On a weekend trip to Atlantic City, CitiStat Director Matthew Gallagher and his friends were watching a boxing match when Gallagher's BlackBerry vibrated. It was 10 p.m. on a Saturday, and O'Malley was inquiring about vacant housing in two troubled city neighborhoods.

"Next thing I know, I'm in my seat belting out responses," Gallagher said. "From a personal standpoint, it's great because you're not tied down to the desk all weekend."

Instead, the desk is tied to them.
 

Critics

"My wife's not a big fan of it," Gallagher said.

Neither is O'Malley's.

"Spouses hate it," the mayor acknowledges.

Catherine Curran O'Malley, a district court judge, said she understands the benefits of instant access to information and to senior staff. But she said her husband's attachment to the BlackBerry - in the evening and on vacations at the Maryland shore - can be irritating.

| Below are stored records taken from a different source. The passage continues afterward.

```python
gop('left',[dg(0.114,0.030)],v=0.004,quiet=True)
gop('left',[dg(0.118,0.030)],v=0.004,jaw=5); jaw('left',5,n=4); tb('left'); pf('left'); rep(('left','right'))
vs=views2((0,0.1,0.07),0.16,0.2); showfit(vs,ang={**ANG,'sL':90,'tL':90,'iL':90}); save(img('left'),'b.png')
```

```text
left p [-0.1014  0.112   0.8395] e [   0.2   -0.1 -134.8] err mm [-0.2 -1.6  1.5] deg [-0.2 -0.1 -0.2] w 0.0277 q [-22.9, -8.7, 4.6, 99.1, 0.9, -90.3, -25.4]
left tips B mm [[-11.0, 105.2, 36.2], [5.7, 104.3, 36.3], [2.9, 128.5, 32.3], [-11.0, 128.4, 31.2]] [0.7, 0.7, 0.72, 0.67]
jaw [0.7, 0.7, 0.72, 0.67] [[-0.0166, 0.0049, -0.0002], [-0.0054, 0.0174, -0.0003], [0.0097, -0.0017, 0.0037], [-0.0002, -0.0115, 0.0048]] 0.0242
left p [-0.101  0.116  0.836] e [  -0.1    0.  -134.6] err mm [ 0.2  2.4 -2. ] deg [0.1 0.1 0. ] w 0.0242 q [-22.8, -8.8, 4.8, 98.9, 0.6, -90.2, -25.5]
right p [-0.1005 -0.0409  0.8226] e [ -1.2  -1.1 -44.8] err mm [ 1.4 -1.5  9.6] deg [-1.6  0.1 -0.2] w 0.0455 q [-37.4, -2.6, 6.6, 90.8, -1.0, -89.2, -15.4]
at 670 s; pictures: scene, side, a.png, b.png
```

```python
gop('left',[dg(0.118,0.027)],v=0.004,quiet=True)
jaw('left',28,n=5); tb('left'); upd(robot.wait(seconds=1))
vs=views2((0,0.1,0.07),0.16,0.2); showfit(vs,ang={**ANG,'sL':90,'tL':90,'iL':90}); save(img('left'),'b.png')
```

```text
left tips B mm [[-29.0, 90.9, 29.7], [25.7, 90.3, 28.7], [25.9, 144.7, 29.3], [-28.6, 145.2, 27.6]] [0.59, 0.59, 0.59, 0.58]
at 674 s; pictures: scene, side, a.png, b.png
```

"It can get annoying," she said. "There are times when it's going off at 3 a.m. It makes an awfully loud buzzing noise. I put it next to his side of the bed so it will wake him up, but it still wakes me up."

She said she does not own a BlackBerry, preferring a cell phone, and that she has established a ground rule for the mayor: He cannot respond in her presence without first telling her what the message says and how he will reply. She said the rule is fair because receiving a message during dinner is "almost like someone whispering in your ear. It's impolite."

O'Malley can often be caught at events, during meetings and before speeches with his head bowed. More than likely, he's not praying if his thumbs are furiously drumming on the device's tiny keyboard.

Schlanger said that O'Malley has worn out four BlackBerries in two years, more than any city employee. His proficiency with its pebble-size keys astounds other users.

"It's almost like he's playing the piano," Schlanger said.

Dr. Peter L. Beilenson, the city's health commissioner, said he believes his one-handed use of the BlackBerry while driving rivals O'Malley's handiwork. "If I ever get killed in a car crash, it's because I've been on the BlackBerry while driving," Beilenson said.

The mayor said he is trying to be better about how he uses the BlackBerry. "My staff said it's rude to pull the BlackBerry out during meetings," he said. "They're trying to wean me away from that. There should be a Miss Manners etiquette on using the BlackBerry."

Beilenson's diagnosis: The BlackBerry's "a little bit addictive."

Judge O'Malley has rendered the same ruling, but her husband may be past the intervention stage.

"Martin's never going to be able to get off of the BlackBerry," she said. "There's no 28-day program for BlackBerries."